Lower Petawawa Overview: Map 8

As you may have deduced from the map, a car shuttle will be required. You’ll need to leave a car at the take-out on McManus Lake, and then drive about 45km along a good dirt road to the put-in at Lake Travers. If you only have one vehicle and are ambitious, you can lock a mountain bike up in the bush near the takeout, and then ride the dirt road up to your vehicle at the end of your trip. If you are training for a marathon, perhaps you could run up and pick up your car. Shuttles are also available either through: Algonquin Portage Store and Outfitters or Algonquin Bound.

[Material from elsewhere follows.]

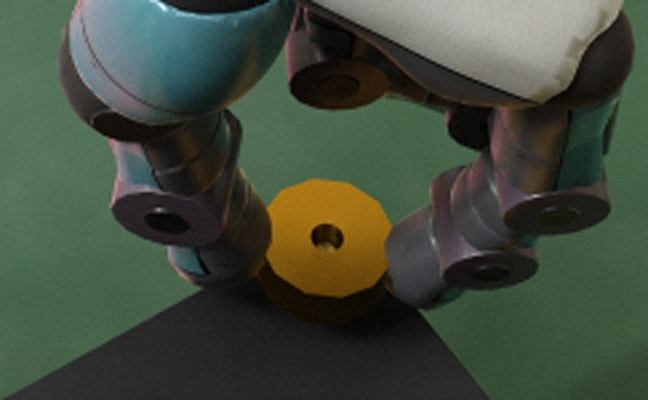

However you get there, when you arrive at the parking at Lake Travers it will look like this:

Petawawa Parking: Lake Travers

And the put-in at Lake Travers looks like this:

Petawawa Put In: Lake Travers

Your first five kilometres of paddling will be on the lovely Lake Travers. You might even want to spend a night here. Have a watch of a super calm paddle on Lake Travers, and a couple of pictures.

Petawawa Lake Travers 1 Petawawa Lake Travers 2

The river leaves the end of the lake, and after about five kilometres we come to the first set of rapids. From here on follow the maps in your paper guide to determine the distances between and sequence of the rapids. The sections below will follow the sequence of the rapids and portages on the map. There will be a video of each portage, and a video or series of videos of each rapid. There may even be the odd picture. Please remember that the flow rate of the river during the trip that these videos were made was just under 20m3/s. You can see that the situation is very different at different times of year, and at the same time in different years. Have a look at: https://wateroffice.ec.gc.ca/

So please check water levels before you go to ensure that you know what to expect. Also, you should scout every rapid before deciding whether to run it or not.

Big Thompson Rapid

The portage for Big Thompson Rapid is 345 metres long and starts on the right hand side of the river. Have a walk through it:

Alternatively, you may be able to run Big Thompson Rapids. Check out the rapids:

Little Thompson Rapid

A few hundred metres after Big Thompson Rapids you will come to Little Thompson Rapids. This portage is 165 metres long and the takeout is on river left. Take a walk:

You may be able to run Little Thompson Rapids as well. Have a look.

Grillade Rapid

About seven kilometres after Little Thompson Rapids you will reach Grillade Rapid. There is a 425m portage on river right, but there is no reason to use it. You’ll be able to just paddle through Grillade Rapid as you can see.

Crooked Chute Rapids

Shortly after Grillade Rapid there is a take out for a portage around Crooked Chute Rapids on river right. If you take out here it is a long 1580 metre portage. It is unlikely that you would have to take out here though. There are two more take outs further down Crooked Chute Rapids, and except in very high water it is quite an easy paddle down to the first of these take outs. You need to stick close to the right shore as it is not terribly easy to see the second take out until you get to it. If you get out at the second takeout it will save a considerable amount of carrying. The portage from the second take-out to the last takeout is also a flat, straight walk along the river.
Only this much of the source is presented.